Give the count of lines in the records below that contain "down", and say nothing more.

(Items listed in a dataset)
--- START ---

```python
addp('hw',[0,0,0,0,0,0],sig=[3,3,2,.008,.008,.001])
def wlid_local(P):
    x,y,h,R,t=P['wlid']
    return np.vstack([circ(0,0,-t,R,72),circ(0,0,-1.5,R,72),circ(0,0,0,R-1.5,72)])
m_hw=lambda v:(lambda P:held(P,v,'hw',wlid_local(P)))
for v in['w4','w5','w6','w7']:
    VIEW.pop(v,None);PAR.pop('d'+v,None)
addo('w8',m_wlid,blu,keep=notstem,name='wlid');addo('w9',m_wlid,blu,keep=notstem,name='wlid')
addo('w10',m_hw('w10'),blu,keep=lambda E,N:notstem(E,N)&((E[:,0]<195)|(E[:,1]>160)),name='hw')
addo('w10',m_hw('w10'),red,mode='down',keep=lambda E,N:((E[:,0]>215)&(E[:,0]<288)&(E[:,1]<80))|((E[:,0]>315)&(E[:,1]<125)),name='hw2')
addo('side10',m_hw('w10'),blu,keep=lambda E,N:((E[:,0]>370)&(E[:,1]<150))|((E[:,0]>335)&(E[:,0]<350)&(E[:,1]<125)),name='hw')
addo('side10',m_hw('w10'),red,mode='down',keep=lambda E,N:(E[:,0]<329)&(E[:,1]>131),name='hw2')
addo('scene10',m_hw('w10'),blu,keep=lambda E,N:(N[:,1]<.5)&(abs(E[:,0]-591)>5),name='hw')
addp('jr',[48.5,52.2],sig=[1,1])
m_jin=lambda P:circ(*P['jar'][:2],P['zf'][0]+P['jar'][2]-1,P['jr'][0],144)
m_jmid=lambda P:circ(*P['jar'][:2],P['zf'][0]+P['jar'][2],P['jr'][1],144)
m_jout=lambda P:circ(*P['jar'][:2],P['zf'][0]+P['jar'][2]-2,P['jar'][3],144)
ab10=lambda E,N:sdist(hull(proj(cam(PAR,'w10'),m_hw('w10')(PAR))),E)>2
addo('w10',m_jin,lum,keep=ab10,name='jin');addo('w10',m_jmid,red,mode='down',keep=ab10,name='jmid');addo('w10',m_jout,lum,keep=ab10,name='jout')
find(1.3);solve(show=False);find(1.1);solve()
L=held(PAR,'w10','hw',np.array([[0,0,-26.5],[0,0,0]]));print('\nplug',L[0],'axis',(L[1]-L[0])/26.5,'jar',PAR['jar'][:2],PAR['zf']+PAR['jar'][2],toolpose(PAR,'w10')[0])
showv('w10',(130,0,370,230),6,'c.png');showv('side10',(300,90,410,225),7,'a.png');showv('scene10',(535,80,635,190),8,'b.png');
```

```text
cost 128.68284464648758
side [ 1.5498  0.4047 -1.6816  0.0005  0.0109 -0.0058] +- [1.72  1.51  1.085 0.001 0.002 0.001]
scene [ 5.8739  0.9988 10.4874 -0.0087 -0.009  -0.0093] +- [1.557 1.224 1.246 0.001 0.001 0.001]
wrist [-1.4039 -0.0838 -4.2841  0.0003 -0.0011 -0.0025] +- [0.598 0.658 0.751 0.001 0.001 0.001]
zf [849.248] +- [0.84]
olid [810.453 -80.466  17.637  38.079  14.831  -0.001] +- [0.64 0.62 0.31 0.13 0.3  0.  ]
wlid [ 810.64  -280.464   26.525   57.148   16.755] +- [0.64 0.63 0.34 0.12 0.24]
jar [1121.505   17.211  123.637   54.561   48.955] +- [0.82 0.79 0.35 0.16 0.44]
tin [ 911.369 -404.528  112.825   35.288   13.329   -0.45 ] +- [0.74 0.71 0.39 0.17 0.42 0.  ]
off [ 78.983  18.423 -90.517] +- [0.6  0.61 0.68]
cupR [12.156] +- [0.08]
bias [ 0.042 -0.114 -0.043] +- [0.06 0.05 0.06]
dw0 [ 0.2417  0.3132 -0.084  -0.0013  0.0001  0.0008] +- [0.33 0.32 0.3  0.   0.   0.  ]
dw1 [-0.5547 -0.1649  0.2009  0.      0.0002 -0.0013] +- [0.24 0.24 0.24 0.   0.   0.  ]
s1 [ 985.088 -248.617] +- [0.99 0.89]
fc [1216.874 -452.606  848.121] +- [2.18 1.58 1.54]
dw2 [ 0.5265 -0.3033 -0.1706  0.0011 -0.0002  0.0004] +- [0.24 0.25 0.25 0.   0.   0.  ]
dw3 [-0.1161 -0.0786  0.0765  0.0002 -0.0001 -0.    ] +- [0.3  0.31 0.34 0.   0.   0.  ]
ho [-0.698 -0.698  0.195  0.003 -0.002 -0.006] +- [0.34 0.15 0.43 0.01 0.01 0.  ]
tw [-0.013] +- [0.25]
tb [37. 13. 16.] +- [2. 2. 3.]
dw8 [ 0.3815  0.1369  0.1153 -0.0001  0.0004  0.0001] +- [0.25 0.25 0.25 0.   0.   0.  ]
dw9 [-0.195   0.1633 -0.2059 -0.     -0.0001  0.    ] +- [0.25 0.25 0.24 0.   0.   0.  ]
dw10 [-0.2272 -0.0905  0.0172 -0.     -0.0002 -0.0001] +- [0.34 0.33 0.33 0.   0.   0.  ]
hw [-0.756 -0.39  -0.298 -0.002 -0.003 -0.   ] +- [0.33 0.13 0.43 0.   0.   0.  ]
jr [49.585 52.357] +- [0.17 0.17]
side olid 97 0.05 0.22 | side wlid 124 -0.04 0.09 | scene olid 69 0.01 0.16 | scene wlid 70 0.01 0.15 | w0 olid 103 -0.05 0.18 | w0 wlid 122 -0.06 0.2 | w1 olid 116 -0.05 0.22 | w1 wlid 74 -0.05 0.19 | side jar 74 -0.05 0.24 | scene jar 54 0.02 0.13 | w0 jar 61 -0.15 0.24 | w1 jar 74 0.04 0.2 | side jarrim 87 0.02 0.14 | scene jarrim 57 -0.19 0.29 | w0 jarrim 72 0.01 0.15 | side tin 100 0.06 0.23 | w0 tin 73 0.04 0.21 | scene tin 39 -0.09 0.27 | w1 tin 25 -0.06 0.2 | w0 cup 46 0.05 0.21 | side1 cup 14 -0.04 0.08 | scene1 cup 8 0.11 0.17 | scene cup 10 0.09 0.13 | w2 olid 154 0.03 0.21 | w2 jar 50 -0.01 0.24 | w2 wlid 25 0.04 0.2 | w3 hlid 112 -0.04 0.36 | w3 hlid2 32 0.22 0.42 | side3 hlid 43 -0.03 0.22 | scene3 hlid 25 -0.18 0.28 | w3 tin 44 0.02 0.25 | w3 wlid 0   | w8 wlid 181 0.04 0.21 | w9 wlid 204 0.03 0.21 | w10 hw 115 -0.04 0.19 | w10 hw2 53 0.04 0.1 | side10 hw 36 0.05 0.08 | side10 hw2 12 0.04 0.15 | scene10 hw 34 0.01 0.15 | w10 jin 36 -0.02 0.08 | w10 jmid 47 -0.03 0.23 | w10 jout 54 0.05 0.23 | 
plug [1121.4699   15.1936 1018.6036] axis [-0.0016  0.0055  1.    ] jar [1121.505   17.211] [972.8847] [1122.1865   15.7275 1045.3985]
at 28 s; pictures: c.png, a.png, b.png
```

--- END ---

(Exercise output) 3